Comment parler de la misère et de la pauvreté sans tomber dans le piège de leur esthétisation ou encore dans le discours militant usé ? Quel discours construire pour s’opposer non pas au danger des extrémismes de droite, qui suivent leur progression, mais plutôt au silence. Partout, écrit Guillaume Le Blanc, surgissent des collectifs qui veulent faire « entendre la voix des sans-voix »(p.7 Les Vies Minuscules). Les rapports sur la pauvreté s’accumulent. Les écarts se creusent.
La pauvreté en France (source la Documentation Française)
Un rapport du gouvernement sur "La pauvreté en France", publié en décembre 2012, met en évidence l’augmentation du nombre de pauvres ainsi que l’aggravation de leur situation depuis la crise économique de 2008. « En 2010, le nombre des situations de pauvreté a augmenté. Les inégalités se sont creusées, éloignant davantage encore dans l’échelle des revenus disponibles, les 10 % des Français les plus modestes, des 10 % des Français les plus aisés. Pour la première fois depuis 2004, en effet, le niveau de vie médian a diminué. (…)
Selon l’enquête "Revenus fiscaux et sociaux" 2010 (Insee), la moitié de la population française disposait en 2010 d’un niveau de vie inférieur à 19 270 euros annuels, soit une diminution en euros constants de 0,5 % par rapport à 2009. Le seuil de pauvreté, qui correspond à 60 % du niveau de vie médian de la population, s’établissait à 964 euros mensuels. La pauvreté monétaire relative continuait d’augmenter et retrouvait son niveau de 1997. Elle concernait 8,6 millions de personnes, soit 14,1 % de la population contre 13,5 % en 2009.

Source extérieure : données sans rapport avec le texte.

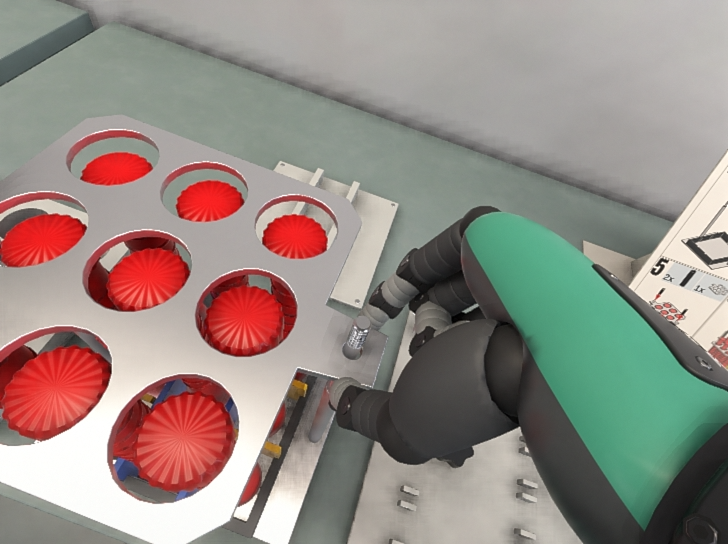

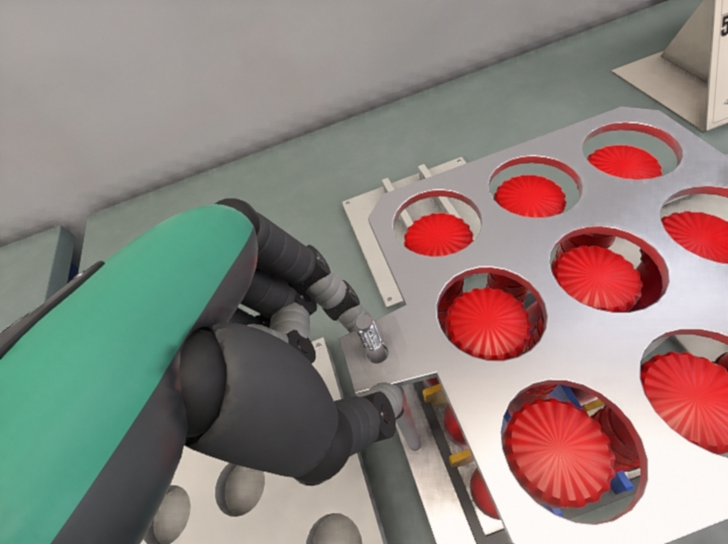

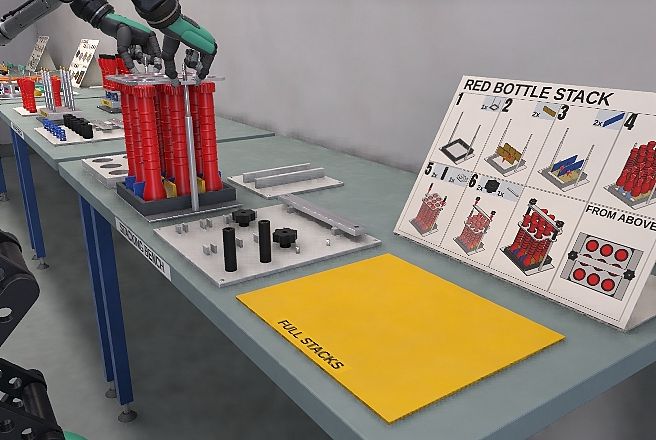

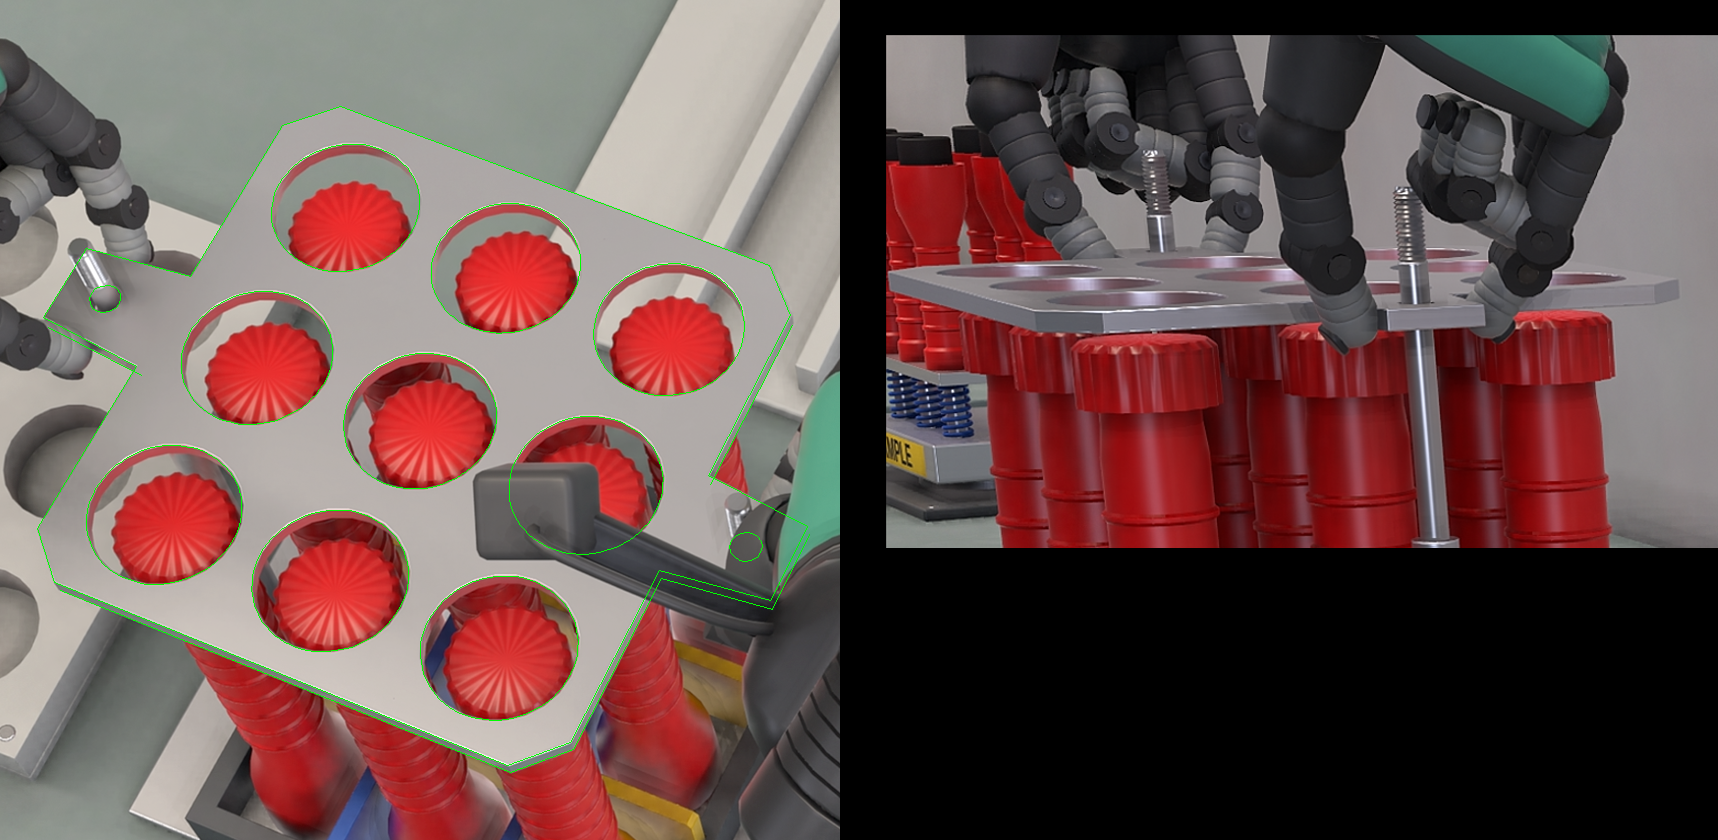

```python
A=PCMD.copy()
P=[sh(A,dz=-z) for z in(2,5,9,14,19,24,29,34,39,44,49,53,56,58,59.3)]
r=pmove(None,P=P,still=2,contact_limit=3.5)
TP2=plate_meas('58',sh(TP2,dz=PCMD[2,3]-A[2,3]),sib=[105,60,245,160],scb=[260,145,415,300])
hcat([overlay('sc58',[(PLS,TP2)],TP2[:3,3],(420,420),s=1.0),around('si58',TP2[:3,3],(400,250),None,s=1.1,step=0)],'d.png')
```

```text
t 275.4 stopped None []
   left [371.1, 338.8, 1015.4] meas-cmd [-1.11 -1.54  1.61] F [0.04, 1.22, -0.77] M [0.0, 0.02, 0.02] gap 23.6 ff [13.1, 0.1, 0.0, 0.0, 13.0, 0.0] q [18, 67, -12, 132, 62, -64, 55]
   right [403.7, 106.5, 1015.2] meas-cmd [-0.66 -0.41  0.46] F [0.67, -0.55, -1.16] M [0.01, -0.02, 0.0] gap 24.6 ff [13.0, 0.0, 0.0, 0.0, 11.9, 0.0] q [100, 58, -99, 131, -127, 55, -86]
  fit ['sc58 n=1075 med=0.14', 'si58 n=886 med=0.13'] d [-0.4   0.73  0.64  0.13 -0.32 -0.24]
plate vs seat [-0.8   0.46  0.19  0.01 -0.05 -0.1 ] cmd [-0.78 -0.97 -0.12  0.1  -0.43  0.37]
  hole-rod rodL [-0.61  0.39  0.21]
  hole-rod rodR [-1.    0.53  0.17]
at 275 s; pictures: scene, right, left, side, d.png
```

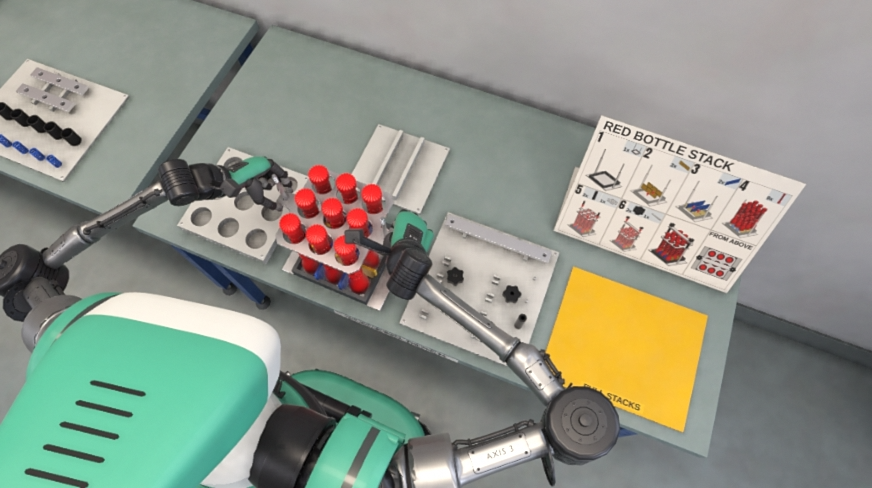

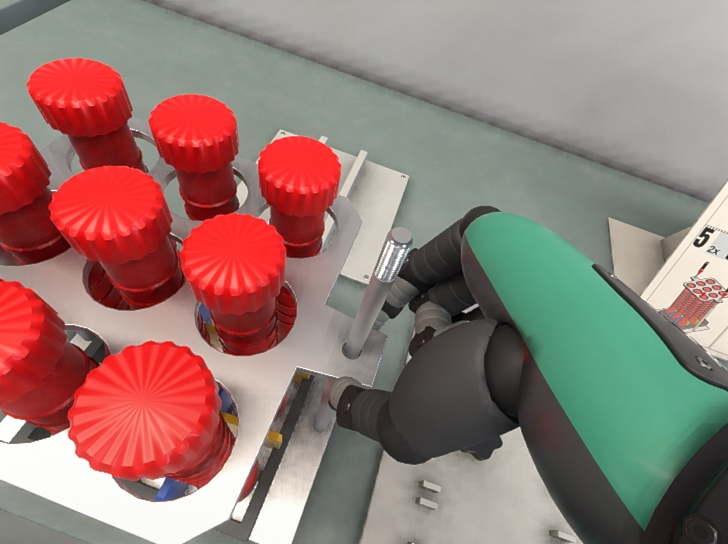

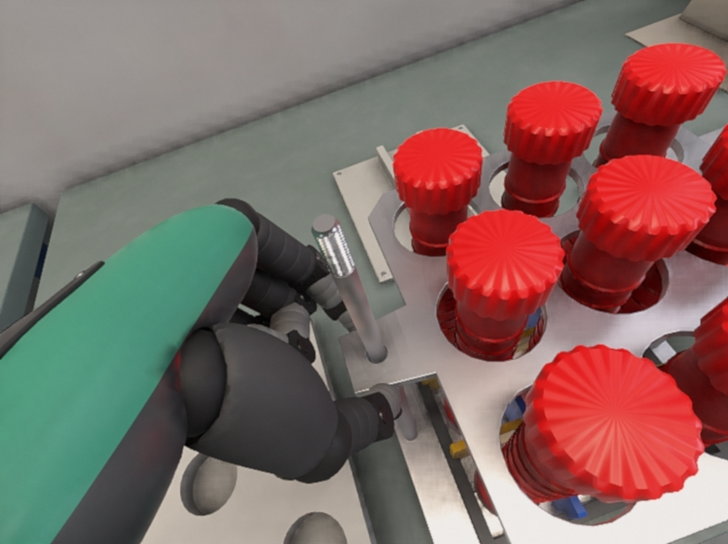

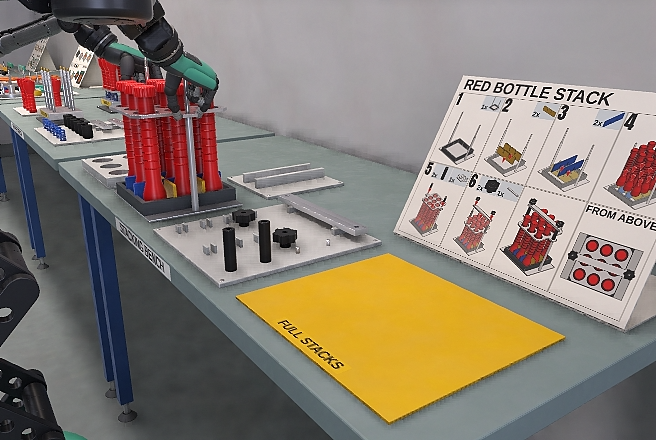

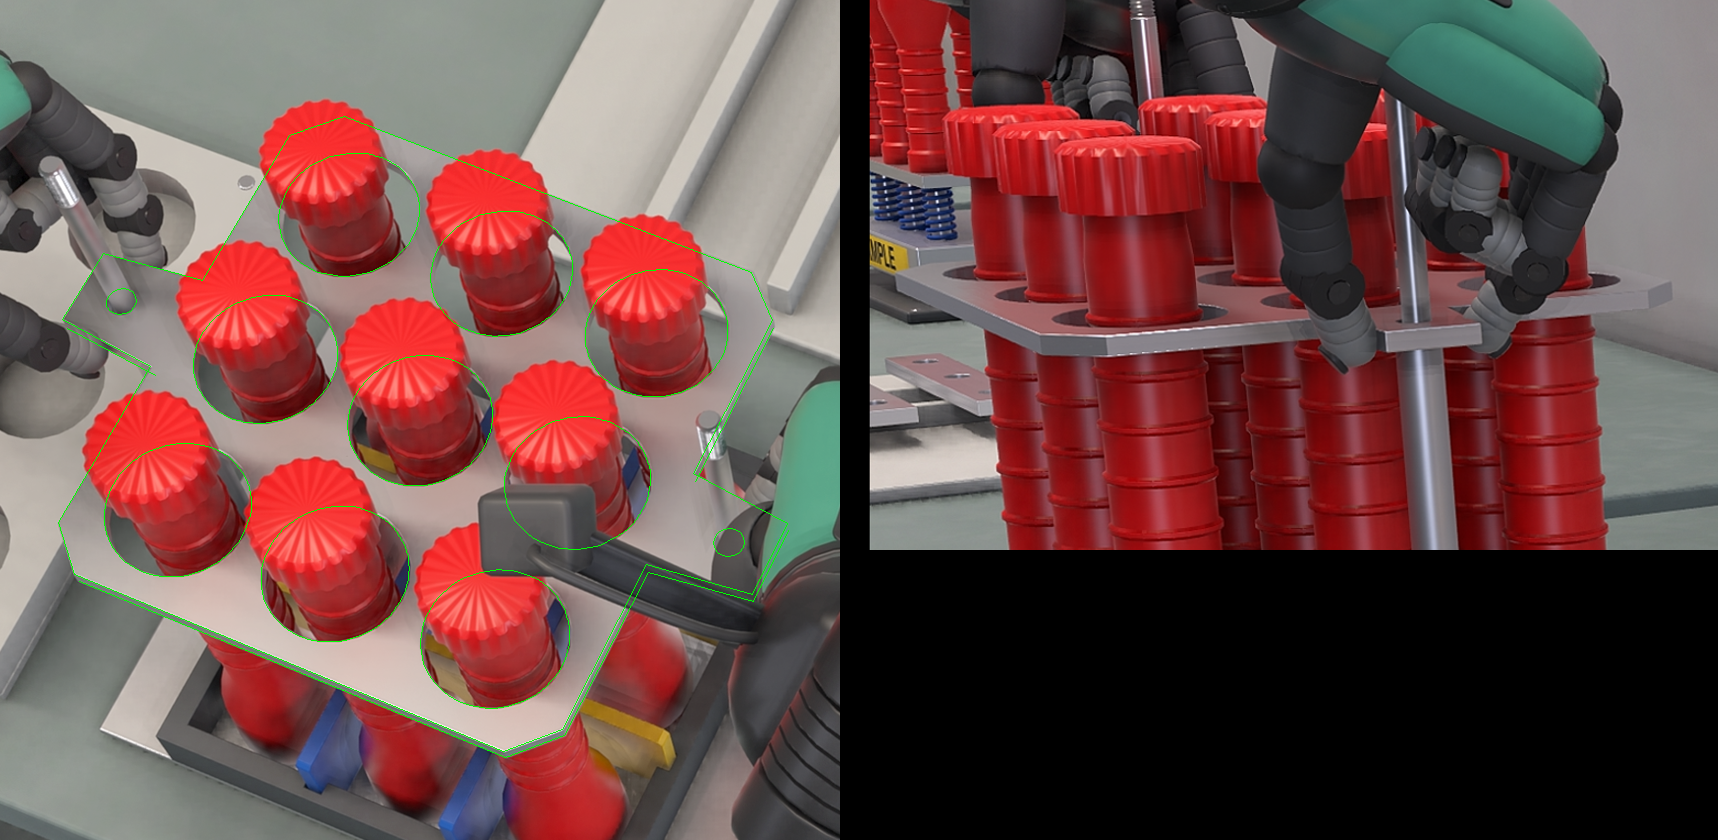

Avec des taux de pauvreté au-delà de 30 %, les familles monoparentales, les personnes immigrées et les personnes résidant en ZUS (Zone urbaine sensible) restent les plus exposées au risque de pauvreté monétaire ainsi que les chômeurs et les inactifs ni retraités ni étudiants. En revanche, l’emploi à temps plein protège contre la pauvreté mais le phénomène des travailleurs pauvres s’installe. 6,2 % des travailleurs vivaient en 2010 sous le seuil de pauvreté. Ce taux reste relativement stable sur les dernières années.
Enfin, les situations d’extrême pauvreté s’étendent depuis plusieurs années : la proportion de la population avec un niveau de vie inférieur à 50 % du niveau de vie médian a augmenté de 0,7 point en deux ans, poursuivant une hausse entamée en 2003 ; la part de la population vivant avec moins de 40 % du niveau de vie médian progresse depuis 2001 pour atteindre 3,5 % de la population française. Ainsi, 2,1 millions de personnes vivaient avec moins de 642 euros par mois en 2010. Par ailleurs, les Français les plus modestes ne recourent pas suffisamment aux dispositifs auxquels ils ont droit. Ce phénomène du non recours se traduit par une intensification des situations d’exclusion. »
Récemment je lisais divers ouvrages sur l’état de la nation. Pour parler de la pauvreté beaucoup de chercheurs se livrent à un travail littéraire. Références à Kafka en tête de ce travail. Grand débat : comment parler de ce que l’on ne connaît pas de manière empirique ? Entre les chiffres et la littérature que choisir ? Les manifestations ne rassemblent plus. Le tableau de la pauvreté manque d’un Zola, entend-on parfois. Mais la littérature a-t-elle seulement cette fonction ?
Il y a la télévision qui vend de l’image brute et abrupte. En écho une voix qui répète l’image.
Il y a le Président qui n’est pas crédible car à force de jouer à l’homme normal, il n’est plus dans la norme des gens qui souffrent. Il est à lui sa propre norme.
Il y a la narration, pas celle des écrivains, non, la narration de celui regarde ce qu’on ne voit plus. Œdipe se creva les yeux pour mieux voir. Retirons nos lunettes, et marchons dans la rue. Ecoutons. Il n’y a pas que le vent qui frôle nos oreilles.